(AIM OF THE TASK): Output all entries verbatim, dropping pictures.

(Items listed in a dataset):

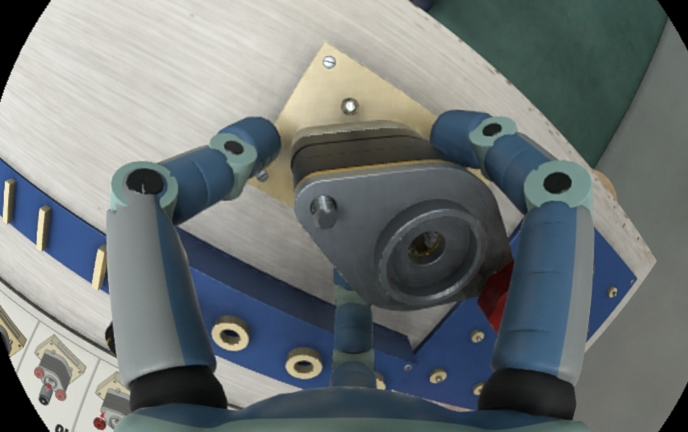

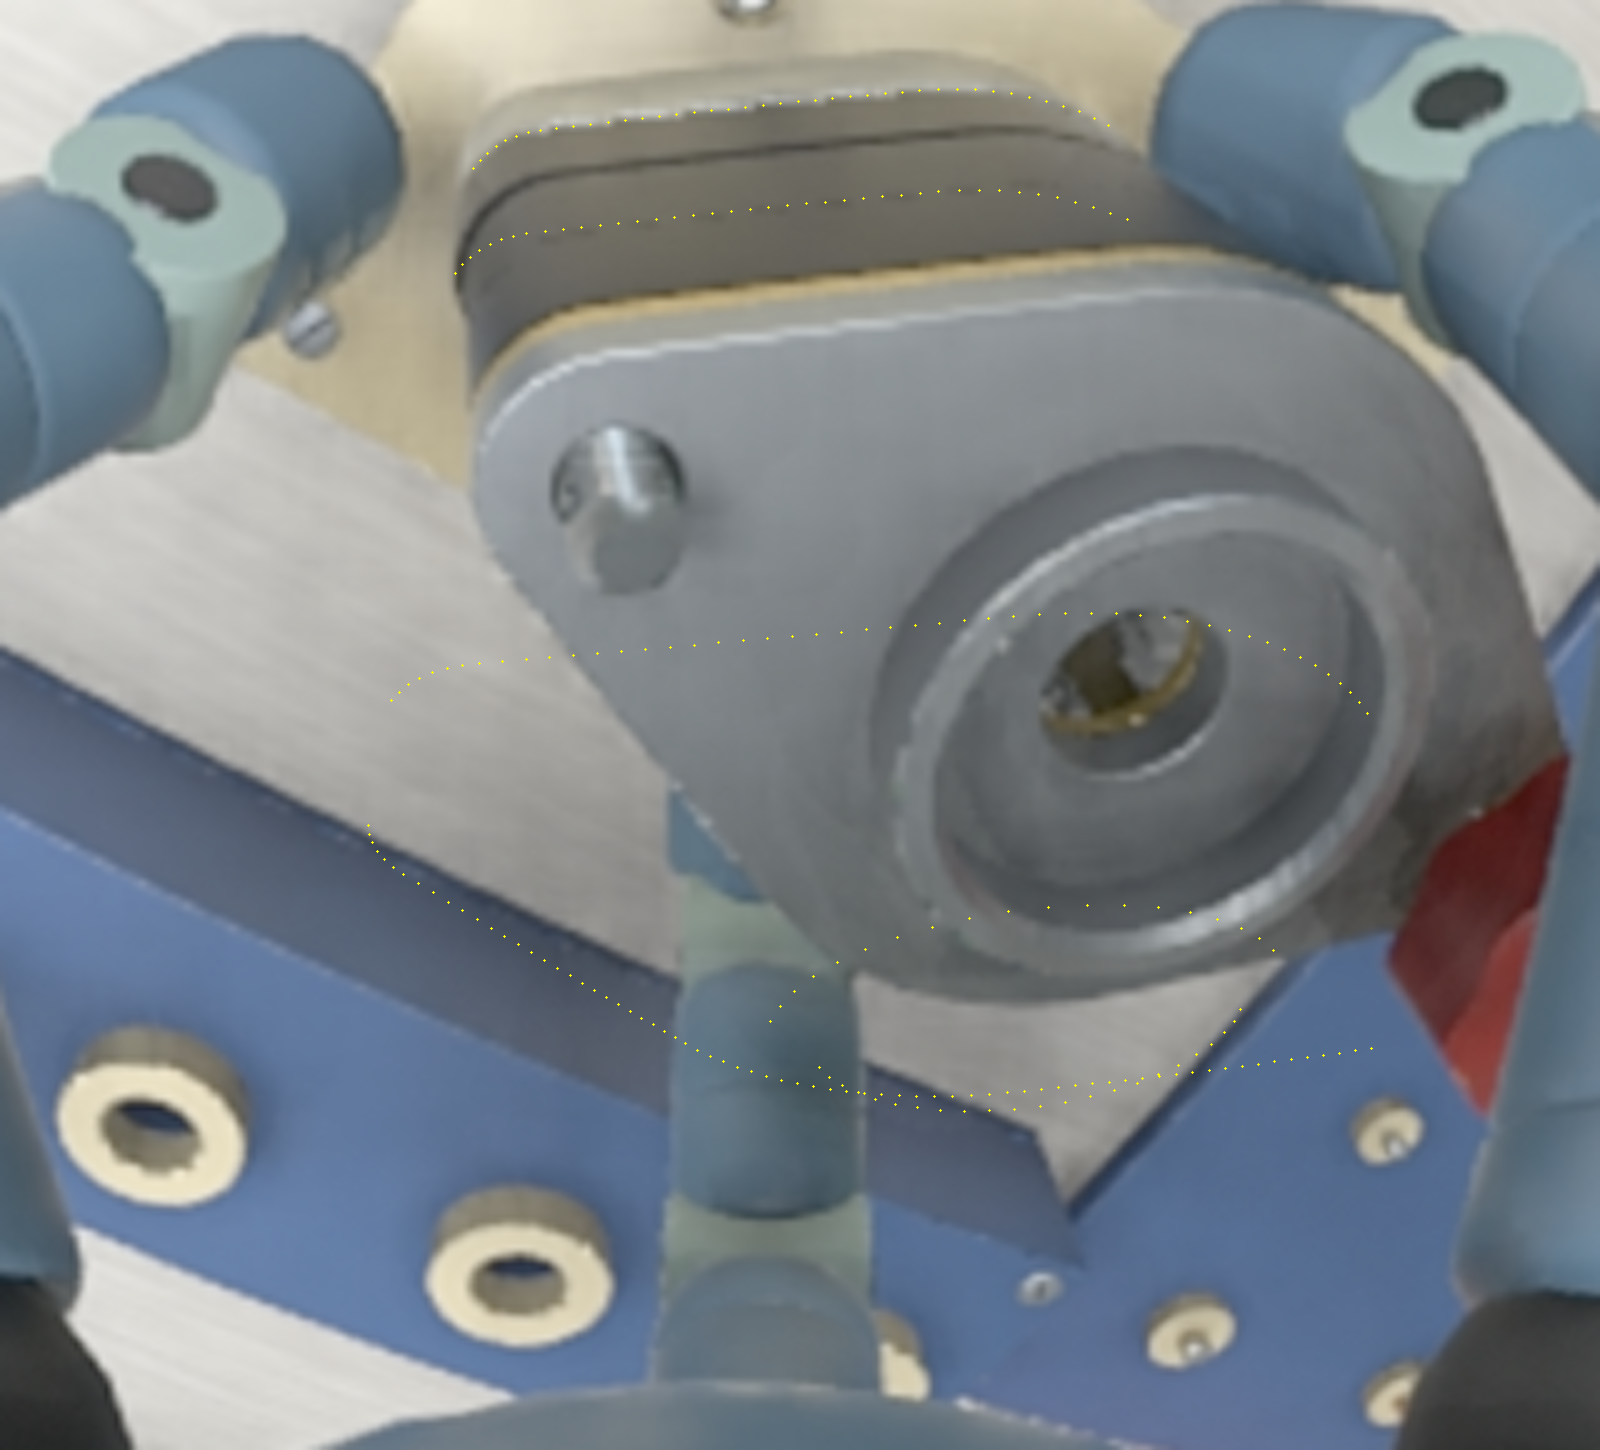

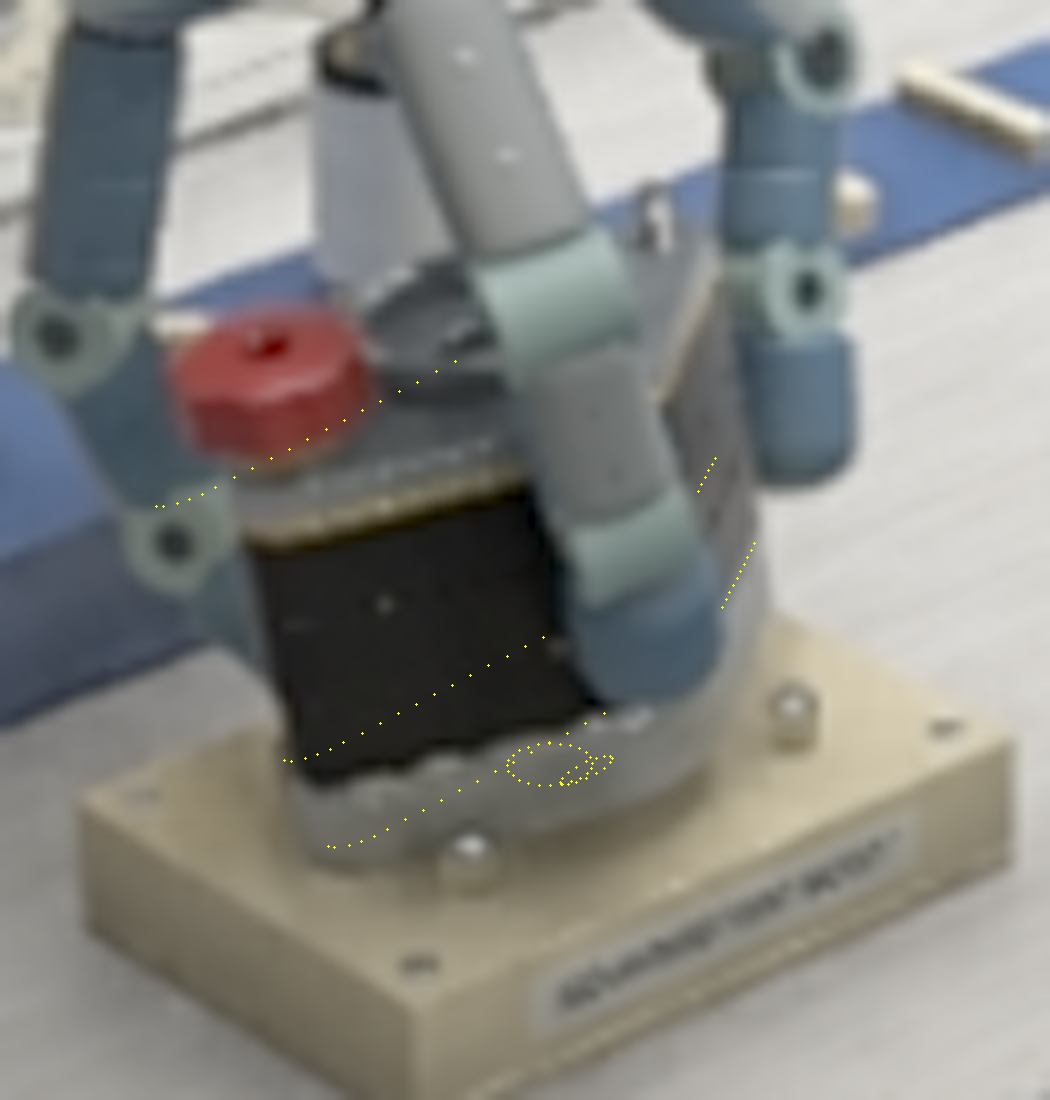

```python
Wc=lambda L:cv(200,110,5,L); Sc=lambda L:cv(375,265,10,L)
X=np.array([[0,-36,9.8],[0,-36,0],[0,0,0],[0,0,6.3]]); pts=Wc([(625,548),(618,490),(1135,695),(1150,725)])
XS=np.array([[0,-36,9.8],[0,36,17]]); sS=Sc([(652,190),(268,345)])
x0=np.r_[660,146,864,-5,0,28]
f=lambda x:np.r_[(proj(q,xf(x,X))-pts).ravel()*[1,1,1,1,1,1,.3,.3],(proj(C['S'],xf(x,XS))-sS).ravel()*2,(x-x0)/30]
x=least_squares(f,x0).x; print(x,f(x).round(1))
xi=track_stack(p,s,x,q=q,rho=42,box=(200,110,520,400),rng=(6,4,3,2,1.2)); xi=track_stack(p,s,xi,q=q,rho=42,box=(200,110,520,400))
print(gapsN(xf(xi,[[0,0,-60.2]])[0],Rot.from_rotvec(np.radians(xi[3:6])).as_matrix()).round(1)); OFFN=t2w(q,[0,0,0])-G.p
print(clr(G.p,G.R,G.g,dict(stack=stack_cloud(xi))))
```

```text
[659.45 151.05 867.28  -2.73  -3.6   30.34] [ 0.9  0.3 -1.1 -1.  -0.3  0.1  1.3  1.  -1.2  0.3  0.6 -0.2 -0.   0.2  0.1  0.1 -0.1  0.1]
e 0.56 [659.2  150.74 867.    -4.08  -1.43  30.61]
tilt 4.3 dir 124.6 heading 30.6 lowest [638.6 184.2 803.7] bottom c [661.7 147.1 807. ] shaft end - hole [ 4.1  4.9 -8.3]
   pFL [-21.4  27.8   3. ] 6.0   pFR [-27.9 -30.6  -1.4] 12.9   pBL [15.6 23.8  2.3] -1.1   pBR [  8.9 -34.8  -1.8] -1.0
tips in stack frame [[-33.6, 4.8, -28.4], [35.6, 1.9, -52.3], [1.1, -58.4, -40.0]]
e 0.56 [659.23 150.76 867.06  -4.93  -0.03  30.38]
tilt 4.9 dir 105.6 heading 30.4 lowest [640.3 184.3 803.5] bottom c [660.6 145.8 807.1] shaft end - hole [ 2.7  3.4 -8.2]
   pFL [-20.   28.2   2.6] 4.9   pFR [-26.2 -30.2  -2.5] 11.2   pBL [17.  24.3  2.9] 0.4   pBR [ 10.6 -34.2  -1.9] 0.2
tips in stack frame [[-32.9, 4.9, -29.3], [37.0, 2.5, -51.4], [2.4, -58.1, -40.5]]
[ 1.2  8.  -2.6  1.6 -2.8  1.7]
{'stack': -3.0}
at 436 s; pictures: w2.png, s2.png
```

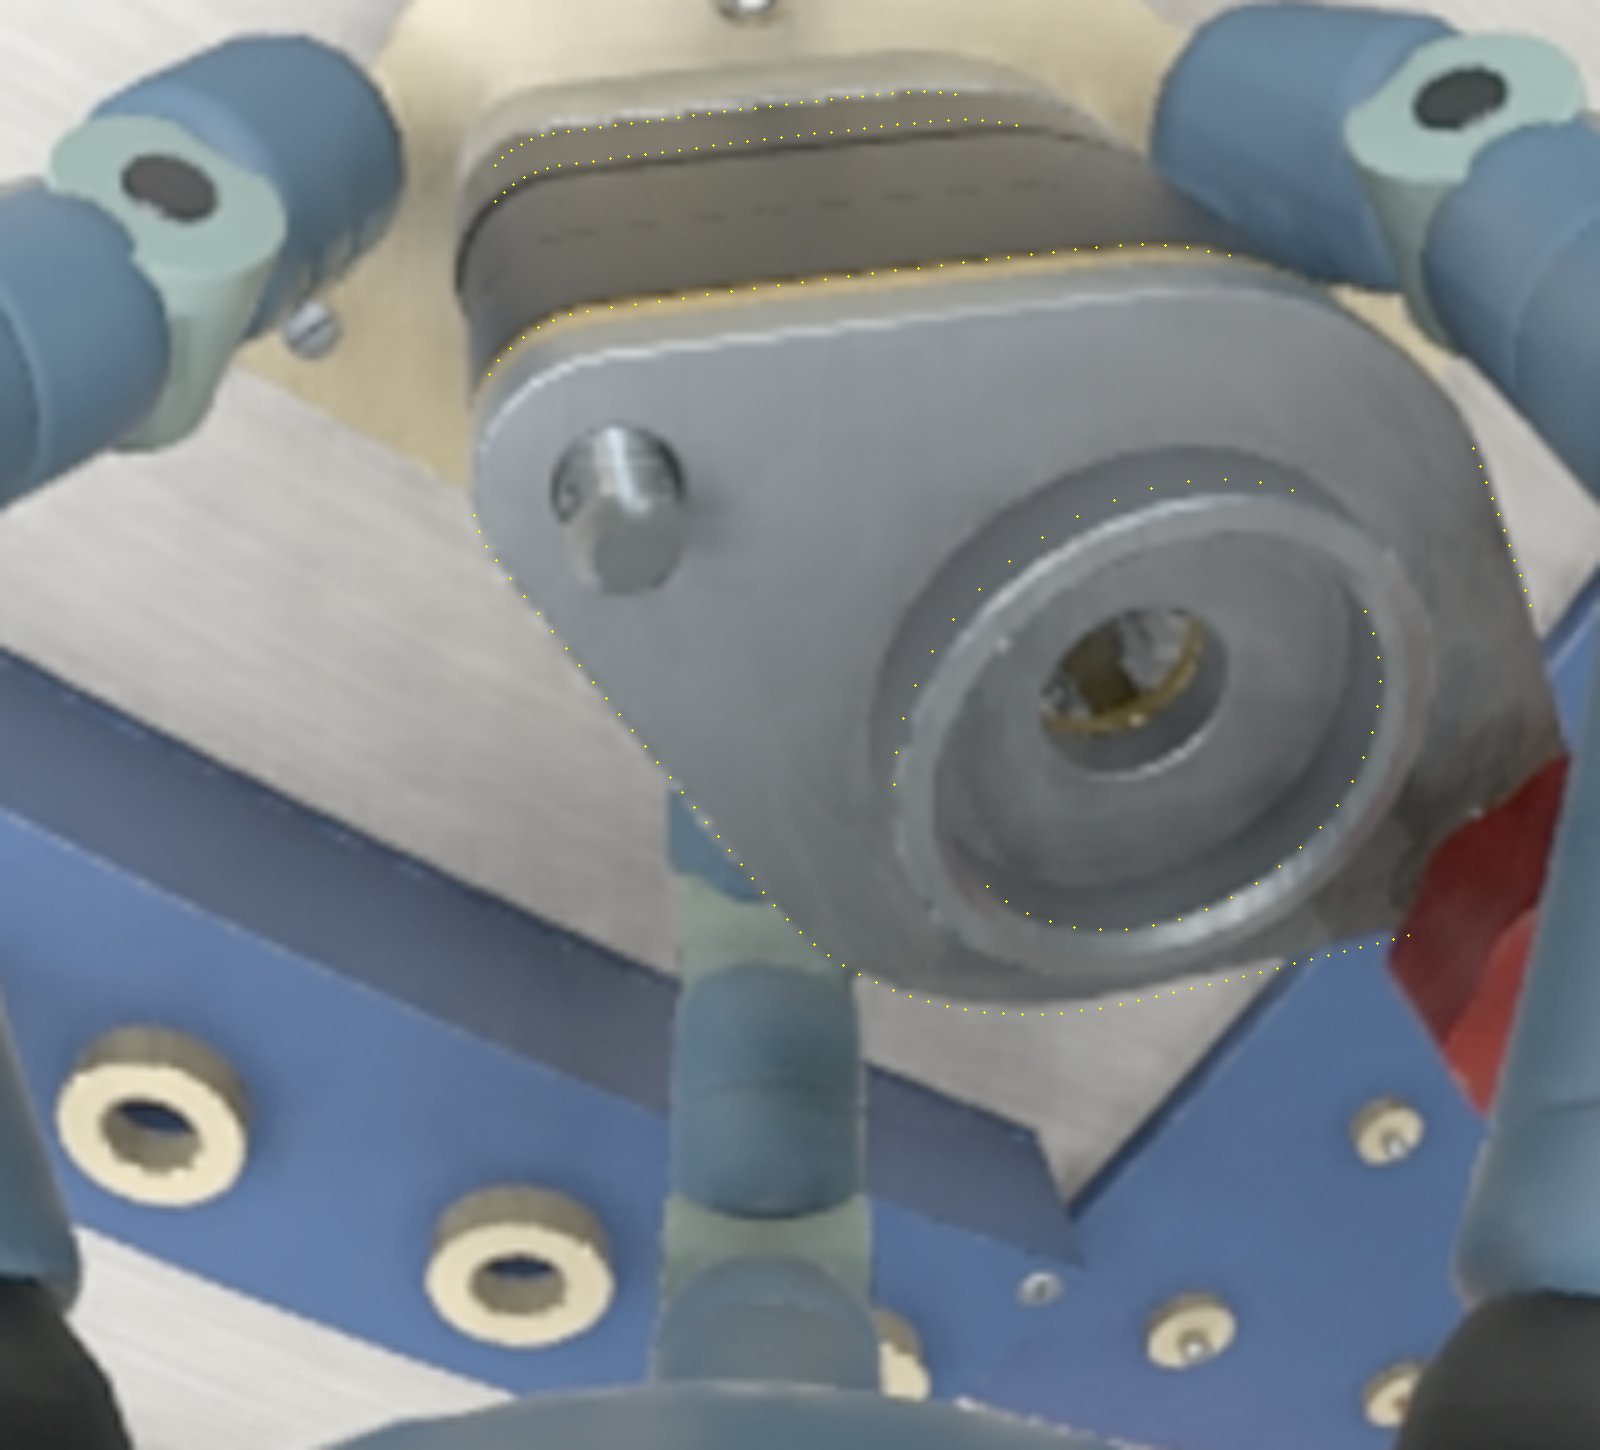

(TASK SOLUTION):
```python
Wc=lambda L:cv(200,110,5,L); Sc=lambda L:cv(375,265,10,L)
X=np.array([[0,-36,9.8],[0,-36,0],[0,0,0],[0,0,6.3]]); pts=Wc([(625,548),(618,490),(1135,695),(1150,725)])
XS=np.array([[0,-36,9.8],[0,36,17]]); sS=Sc([(652,190),(268,345)])
x0=np.r_[660,146,864,-5,0,28]
f=lambda x:np.r_[(proj(q,xf(x,X))-pts).ravel()*[1,1,1,1,1,1,.3,.3],(proj(C['S'],xf(x,XS))-sS).ravel()*2,(x-x0)/30]
x=least_squares(f,x0).x; print(x,f(x).round(1))
xi=track_stack(p,s,x,q=q,rho=42,box=(200,110,520,400),rng=(6,4,3,2,1.2)); xi=track_stack(p,s,xi,q=q,rho=42,box=(200,110,520,400))
print(gapsN(xf(xi,[[0,0,-60.2]])[0],Rot.from_rotvec(np.radians(xi[3:6])).as_matrix()).round(1)); OFFN=t2w(q,[0,0,0])-G.p
print(clr(G.p,G.R,G.g,dict(stack=stack_cloud(xi))))
```

```text
[659.45 151.05 867.28  -2.73  -3.6   30.34] [ 0.9  0.3 -1.1 -1.  -0.3  0.1  1.3  1.  -1.2  0.3  0.6 -0.2 -0.   0.2  0.1  0.1 -0.1  0.1]
e 0.56 [659.2  150.74 867.    -4.08  -1.43  30.61]
tilt 4.3 dir 124.6 heading 30.6 lowest [638.6 184.2 803.7] bottom c [661.7 147.1 807. ] shaft end - hole [ 4.1  4.9 -8.3]
   pFL [-21.4  27.8   3. ] 6.0   pFR [-27.9 -30.6  -1.4] 12.9   pBL [15.6 23.8  2.3] -1.1   pBR [  8.9 -34.8  -1.8] -1.0
tips in stack frame [[-33.6, 4.8, -28.4], [35.6, 1.9, -52.3], [1.1, -58.4, -40.0]]
e 0.56 [659.23 150.76 867.06  -4.93  -0.03  30.38]
tilt 4.9 dir 105.6 heading 30.4 lowest [640.3 184.3 803.5] bottom c [660.6 145.8 807.1] shaft end - hole [ 2.7  3.4 -8.2]
   pFL [-20.   28.2   2.6] 4.9   pFR [-26.2 -30.2  -2.5] 11.2   pBL [17.  24.3  2.9] 0.4   pBR [ 10.6 -34.2  -1.9] 0.2
tips in stack frame [[-32.9, 4.9, -29.3], [37.0, 2.5, -51.4], [2.4, -58.1, -40.5]]
[ 1.2  8.  -2.6  1.6 -2.8  1.7]
{'stack': -3.0}
at 436 s; pictures: w2.png, s2.png
```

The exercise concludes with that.